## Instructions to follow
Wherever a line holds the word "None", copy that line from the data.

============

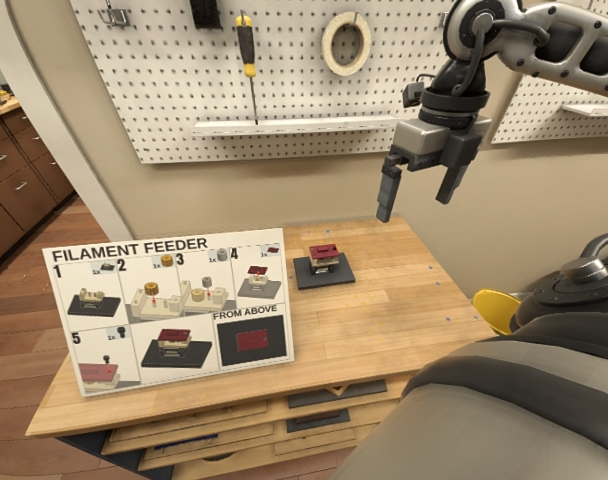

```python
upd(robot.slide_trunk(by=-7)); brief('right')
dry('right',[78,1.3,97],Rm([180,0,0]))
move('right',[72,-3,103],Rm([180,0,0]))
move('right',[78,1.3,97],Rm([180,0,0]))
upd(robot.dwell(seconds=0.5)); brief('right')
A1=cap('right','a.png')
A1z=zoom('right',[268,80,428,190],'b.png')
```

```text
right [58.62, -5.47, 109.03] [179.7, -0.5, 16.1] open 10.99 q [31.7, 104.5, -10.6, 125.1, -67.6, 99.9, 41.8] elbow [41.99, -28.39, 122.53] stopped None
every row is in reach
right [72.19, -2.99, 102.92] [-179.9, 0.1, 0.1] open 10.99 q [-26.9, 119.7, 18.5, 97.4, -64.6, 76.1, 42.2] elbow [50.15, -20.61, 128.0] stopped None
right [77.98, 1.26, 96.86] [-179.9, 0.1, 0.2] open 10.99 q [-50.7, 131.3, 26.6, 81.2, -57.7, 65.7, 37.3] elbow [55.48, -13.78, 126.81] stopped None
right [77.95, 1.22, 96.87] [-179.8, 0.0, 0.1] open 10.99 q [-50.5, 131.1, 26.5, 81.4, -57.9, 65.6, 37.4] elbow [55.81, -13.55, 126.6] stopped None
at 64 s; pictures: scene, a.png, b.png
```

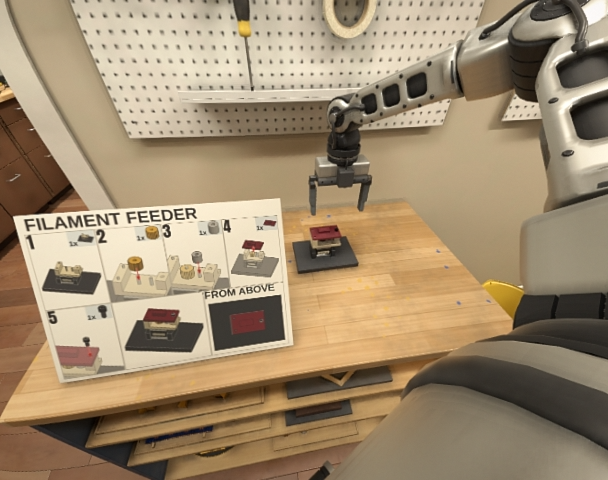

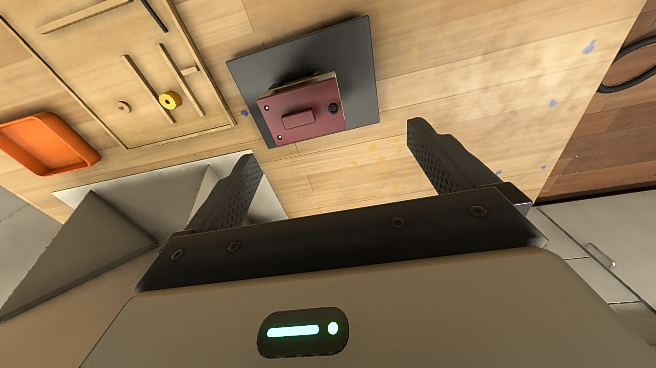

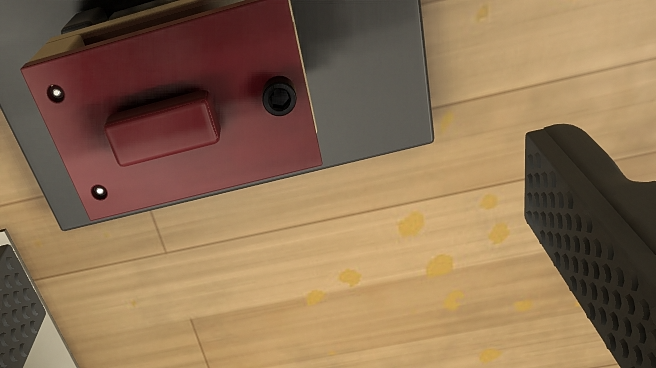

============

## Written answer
right [58.62, -5.47, 109.03] [179.7, -0.5, 16.1] open 10.99 q [31.7, 104.5, -10.6, 125.1, -67.6, 99.9, 41.8] elbow [41.99, -28.39, 122.53] stopped None
right [72.19, -2.99, 102.92] [-179.9, 0.1, 0.1] open 10.99 q [-26.9, 119.7, 18.5, 97.4, -64.6, 76.1, 42.2] elbow [50.15, -20.61, 128.0] stopped None
right [77.98, 1.26, 96.86] [-179.9, 0.1, 0.2] open 10.99 q [-50.7, 131.3, 26.6, 81.2, -57.7, 65.7, 37.3] elbow [55.48, -13.78, 126.81] stopped None
right [77.95, 1.22, 96.87] [-179.8, 0.0, 0.1] open 10.99 q [-50.5, 131.1, 26.5, 81.4, -57.9, 65.6, 37.4] elbow [55.81, -13.55, 126.6] stopped None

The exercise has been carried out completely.